3. As per the prosecution story, on 28.05.2024, 20 years old
prosecutrix submitted an application in writting before the
Superintendent of Police, Betul, stating that she is B.Sc 1st year student.
On 10.05.2024 she along with other girls of the village had gone to
attend the reception. After attending the reception when she was
returning to her home, on the way to home Mukesh Yadav of the village
met and forcibly took her to his agricultural field and committed rape
upon her. She raised alarm, hearing her scream, her cousin along with
his friends came there and Mukesh Yadav fled away from the spot.

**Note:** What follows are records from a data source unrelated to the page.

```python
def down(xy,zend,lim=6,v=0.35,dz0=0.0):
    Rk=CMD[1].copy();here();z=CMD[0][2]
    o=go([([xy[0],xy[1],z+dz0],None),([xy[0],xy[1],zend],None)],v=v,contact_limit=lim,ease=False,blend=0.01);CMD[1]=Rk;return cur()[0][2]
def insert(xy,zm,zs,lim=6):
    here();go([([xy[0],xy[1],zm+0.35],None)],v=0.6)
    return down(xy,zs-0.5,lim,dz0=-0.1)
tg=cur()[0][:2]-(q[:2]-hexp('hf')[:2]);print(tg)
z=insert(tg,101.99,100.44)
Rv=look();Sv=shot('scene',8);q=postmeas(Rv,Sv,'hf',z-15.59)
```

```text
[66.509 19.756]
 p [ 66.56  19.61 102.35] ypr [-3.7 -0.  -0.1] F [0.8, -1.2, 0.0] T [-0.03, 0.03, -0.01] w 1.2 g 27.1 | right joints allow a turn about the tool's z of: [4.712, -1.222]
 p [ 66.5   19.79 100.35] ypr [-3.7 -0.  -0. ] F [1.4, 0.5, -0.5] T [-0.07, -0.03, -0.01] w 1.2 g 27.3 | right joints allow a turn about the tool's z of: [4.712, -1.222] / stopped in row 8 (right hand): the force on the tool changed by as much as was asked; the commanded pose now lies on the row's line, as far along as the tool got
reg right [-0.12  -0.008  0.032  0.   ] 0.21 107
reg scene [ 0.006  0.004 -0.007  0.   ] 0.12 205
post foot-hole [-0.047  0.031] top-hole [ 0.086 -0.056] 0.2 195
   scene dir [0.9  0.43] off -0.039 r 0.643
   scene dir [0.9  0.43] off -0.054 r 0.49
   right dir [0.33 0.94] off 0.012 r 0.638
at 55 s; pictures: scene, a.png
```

Being scared of the incident, she reached to the Chandi Temple and slept
overnight there. Next day she met two persons who took her to Chicholi
and from Chicholi to Bhimpur and from Bhimpur to Gogaipur, wife of
those persons refused to keep her with them. When she was roaming on
foot on road one husband and wife riding on a motorcycle came and
inquired about her. She introduced herself to them. They both took her
with them at village Behadgarh. She gave her mother’s mobile number to
them. They made a call to her mother. After receiving call her mother
along with his cousin came there and took her to home. It was further
stated that she had gone to Police Station Chicholi along with her family
members, but being scared of threat extended by Mukesh Yadav she did
not disclose the incident of rape to Police. Now her family members
have infused courage in her heart. Therefore, she has come to lodge FIR.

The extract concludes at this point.